I wonder how they're doing these days. These are good, hard working people....the ones who do the jobs that Americans won't do.
Yeah, the jobs Americans won't do. Nothing ticks me off more than hearing some politician say that. Construction isn't the kind of work that anyone ever thought of as a highly sought after career. But it is a satisfying job and I have known many people who have made very good livings in it. A good number become contractors and even developers. But a lot simply worked hard and became good enough to deserve and get above average wages.
All that is a much more difficult proposition these days. How do you support a family and buy some property on $10 ph? How can most young men hang in long enough to become contractors like that? Especially when many contracting companies are completely composed of illegal aliens including the owners.
I remember a friend's father advising me when I was about twenty that there were certain jobs/trades that would keep you employed anywhere in the world. The top three, in his opinion, were a cook, a carpenter and a plumber. It took me until I was 24 to get someone to hire me on as a carpenter's helper. No complaints; that's just the way it was. No one wanted to train someone new if they could help it.
That was the 70's on the Front Range of CO during a building boom. Even with that boom openings were hard to find and there weren't any illegals in the trades apart from maybe flatworkers. There were Americans, w/experience, from all parts of the country ready to fill those jobs. Guys from the depressed northeast, the depressed midwest and the depressed southeast thanks to Carter's malaise.
Now every trade is getting saturated with illegals and forget about being a cook in a restaurant. Or a dishwasher or in food prep which is what you have to do to get the experience to be a short order cook.

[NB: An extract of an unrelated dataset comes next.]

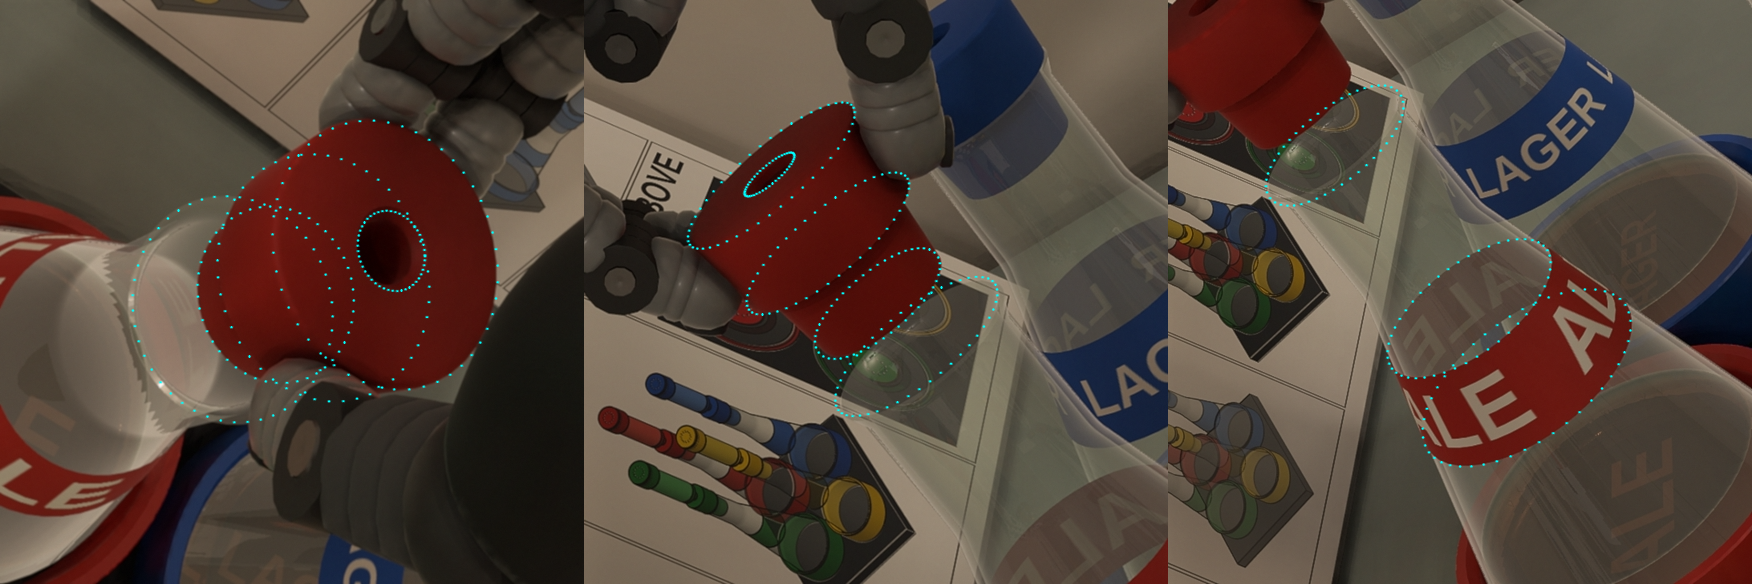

There is the crux of it. The bottom rung jobs are the doors to moving up in the working world and illegals have been saturating the job market from the bottom up. There was an article last year about ag jobs not being filled because the illegals were making more in construction. So what is the answer to that? I suppose we need to find workers more desperate than Mexicans and Latin Americans. Ann is not using any hyperbole when she calls this "importing a slave class" and Bush and other Republicans are all for it.